The petitioners, represented by the Association for Civil Rights in Israel (ACRI), asked the court to 'repeal the IDF’s complete restriction on Palestinian movement on Route 443," according to ACRI. Instead, the court gave the state six months to report on its efforts to built an alternative road for Palestinians only. Though this isn’t the final ruling, it looks like court approval for separate roads in the West Bank, segregated roads, for Israelis and Palestinians. The alternative road, by the way, has the Orwellian name, "Mirkam Haim" - "Fabric of Life Road" - meaning that Israel is protecting the fabric of normal life by building it.

As ACRI points out, Route 443 has a long history with the Supreme Court:

Parts of the road were built on land expropriated by the Israeli Military Commander in the 1980s.
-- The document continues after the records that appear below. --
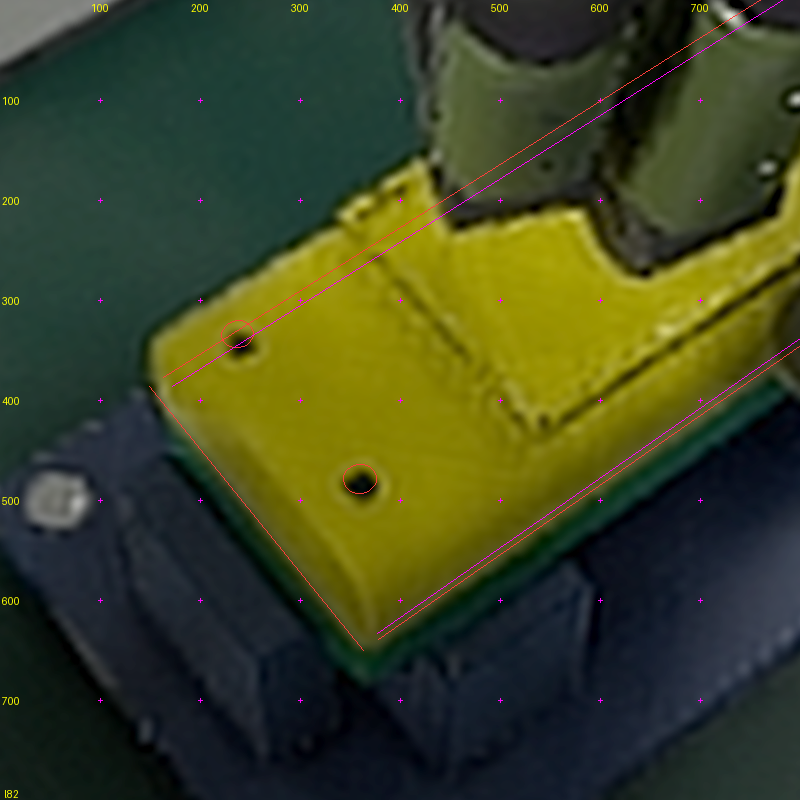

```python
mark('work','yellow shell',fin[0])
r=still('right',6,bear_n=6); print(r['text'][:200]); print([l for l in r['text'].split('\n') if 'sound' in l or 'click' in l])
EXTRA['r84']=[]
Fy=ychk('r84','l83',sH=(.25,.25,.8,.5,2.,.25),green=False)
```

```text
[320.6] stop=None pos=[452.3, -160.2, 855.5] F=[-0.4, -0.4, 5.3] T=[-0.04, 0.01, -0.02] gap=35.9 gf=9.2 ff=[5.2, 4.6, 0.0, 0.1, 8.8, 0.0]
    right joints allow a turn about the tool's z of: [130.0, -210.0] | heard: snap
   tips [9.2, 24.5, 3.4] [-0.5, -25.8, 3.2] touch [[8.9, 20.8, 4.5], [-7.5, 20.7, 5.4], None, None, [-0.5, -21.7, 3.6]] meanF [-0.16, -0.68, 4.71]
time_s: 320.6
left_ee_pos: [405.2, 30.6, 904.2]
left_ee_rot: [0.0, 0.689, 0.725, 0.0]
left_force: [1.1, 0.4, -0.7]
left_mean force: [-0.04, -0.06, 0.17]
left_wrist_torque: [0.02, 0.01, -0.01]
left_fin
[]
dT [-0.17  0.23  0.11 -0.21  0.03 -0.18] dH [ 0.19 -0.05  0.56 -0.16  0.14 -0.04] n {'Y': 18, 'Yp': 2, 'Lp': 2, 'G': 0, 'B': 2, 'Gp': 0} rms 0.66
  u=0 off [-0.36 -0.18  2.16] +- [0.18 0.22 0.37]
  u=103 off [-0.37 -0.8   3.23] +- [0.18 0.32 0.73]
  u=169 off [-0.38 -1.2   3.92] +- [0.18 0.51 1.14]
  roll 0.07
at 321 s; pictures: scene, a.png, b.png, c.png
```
In response to a petition submitted at the time by local residents against the expropriation, the Supreme Court accepted the State’s claim that the road was intended primarily for the benefit of the local Palestinian population - the same population which is today prohibited from using the road.

One might conclude - the state would like us to conclude - that the contradiction is ex post facto. Originally the road was primarily for local Palestinians, but Israelis also used it. And it just happened to become a major thoroughfare from Tel Aviv to Jerusalem. So when the second intifada began and Palestinians shot at Israeli cars several times on the road, the state responded by closing the road to all Palestinians and eventually decided to build a second road.

Unfortunately, that’s not the case. I’ve found clear historical evidence that the state was lying to the Court in the 1980s when it claimed that the road was primarily for local Palestinians."